Rabbit Erythrocyte Stroma (RESt) Adsorption

• What it is: Using rabbit red blood cell membranes (stroma) which are rich in structures similar to human I, H, and IH antigens
• When it’s Used: Primarily to remove interfering cold autoantibodies (often anti-I) that are causing problems at room temperature or immediate spin phases, potentially masking IgM alloantibodies
• Caution: RESt can sometimes adsorb other antibodies, including anti-B and clinically significant antibodies like anti-Vel

Interpretation & Next Steps

After adsorption, the adsorbed serum is tested using standard antibody identification panel procedures (e.g., LISS or PEG IAT)

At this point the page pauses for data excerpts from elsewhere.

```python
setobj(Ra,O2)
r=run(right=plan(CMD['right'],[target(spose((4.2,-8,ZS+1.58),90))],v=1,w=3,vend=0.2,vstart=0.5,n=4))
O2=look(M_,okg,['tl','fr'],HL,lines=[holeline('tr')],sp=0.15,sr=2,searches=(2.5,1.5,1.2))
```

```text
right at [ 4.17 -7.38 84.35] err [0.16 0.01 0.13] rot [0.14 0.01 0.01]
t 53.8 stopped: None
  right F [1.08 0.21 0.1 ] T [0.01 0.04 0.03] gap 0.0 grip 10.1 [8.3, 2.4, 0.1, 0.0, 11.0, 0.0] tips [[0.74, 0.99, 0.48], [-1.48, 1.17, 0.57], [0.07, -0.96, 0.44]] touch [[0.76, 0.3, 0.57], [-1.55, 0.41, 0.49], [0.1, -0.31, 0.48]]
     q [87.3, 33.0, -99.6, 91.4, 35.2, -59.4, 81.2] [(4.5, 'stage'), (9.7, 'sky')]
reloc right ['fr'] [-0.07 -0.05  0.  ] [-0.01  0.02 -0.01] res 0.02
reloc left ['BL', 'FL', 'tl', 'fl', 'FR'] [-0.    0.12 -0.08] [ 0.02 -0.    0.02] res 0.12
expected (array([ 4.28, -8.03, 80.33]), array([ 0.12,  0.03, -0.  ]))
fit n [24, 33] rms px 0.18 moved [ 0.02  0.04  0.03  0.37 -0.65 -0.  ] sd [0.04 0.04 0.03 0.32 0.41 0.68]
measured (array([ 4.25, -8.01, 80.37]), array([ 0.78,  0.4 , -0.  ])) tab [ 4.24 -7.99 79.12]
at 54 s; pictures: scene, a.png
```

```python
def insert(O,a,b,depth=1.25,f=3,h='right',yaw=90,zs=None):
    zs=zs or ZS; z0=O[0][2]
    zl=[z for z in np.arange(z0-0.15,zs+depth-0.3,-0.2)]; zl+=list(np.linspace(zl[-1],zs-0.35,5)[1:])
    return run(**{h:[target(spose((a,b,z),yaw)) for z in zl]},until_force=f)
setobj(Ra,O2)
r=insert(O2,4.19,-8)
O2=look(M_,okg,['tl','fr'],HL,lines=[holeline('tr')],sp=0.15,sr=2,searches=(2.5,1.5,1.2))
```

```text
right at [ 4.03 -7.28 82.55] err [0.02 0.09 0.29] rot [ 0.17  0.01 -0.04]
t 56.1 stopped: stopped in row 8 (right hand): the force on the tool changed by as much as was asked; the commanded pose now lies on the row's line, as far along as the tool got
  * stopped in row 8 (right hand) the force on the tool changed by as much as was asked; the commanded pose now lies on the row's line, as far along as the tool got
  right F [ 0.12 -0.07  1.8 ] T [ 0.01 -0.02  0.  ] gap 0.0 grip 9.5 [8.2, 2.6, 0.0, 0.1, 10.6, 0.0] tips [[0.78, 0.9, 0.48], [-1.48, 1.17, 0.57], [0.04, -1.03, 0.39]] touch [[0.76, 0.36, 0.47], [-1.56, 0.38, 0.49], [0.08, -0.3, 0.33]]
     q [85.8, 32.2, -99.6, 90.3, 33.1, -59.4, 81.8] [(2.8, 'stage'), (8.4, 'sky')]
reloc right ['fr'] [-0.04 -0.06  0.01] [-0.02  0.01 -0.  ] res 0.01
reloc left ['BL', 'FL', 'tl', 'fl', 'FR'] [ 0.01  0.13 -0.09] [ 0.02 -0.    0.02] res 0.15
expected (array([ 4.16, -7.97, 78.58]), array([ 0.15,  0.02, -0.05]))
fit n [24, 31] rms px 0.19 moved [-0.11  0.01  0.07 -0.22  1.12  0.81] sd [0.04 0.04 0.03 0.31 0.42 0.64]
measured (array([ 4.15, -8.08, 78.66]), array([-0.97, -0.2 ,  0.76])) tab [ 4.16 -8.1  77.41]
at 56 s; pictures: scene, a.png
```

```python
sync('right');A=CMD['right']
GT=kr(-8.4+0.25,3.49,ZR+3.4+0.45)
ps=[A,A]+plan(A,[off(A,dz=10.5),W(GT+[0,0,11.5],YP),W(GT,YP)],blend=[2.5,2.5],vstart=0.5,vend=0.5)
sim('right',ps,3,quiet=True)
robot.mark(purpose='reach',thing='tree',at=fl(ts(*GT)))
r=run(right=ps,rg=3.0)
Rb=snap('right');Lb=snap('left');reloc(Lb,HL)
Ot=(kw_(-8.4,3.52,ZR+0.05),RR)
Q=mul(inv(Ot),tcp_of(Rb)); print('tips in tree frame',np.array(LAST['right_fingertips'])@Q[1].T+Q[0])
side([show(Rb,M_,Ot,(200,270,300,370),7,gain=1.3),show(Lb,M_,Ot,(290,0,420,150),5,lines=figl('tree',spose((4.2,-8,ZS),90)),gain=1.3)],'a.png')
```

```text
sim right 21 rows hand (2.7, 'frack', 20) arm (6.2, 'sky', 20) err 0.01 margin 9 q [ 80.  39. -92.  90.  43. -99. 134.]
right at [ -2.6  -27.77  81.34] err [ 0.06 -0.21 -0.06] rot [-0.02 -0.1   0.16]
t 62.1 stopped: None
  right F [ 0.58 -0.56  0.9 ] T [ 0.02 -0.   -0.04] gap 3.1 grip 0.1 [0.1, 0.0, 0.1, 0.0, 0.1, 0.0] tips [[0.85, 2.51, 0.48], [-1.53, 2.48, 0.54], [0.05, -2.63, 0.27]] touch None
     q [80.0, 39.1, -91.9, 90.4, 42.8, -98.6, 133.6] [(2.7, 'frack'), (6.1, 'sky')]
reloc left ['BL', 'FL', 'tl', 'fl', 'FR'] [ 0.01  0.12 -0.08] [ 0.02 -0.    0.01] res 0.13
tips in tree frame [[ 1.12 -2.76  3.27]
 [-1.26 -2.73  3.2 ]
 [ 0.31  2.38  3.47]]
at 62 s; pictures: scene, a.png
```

• Compare the results of the adsorbed serum panel to the results obtained with the unadsorbed serum
• Any clinically significant alloantibodies should remain in the adsorbed serum (especially after autoadsorption) and their specificity can now be determined without the interference of the removed antibody
• If all reactivity disappears after adsorption, it suggests only the adsorbed antibody (e.g., the autoantibody) was present

Adsorption techniques are powerful but require careful planning, execution, and interpretation. They are essential for ensuring patient safety when autoantibodies complicate the serologic picture!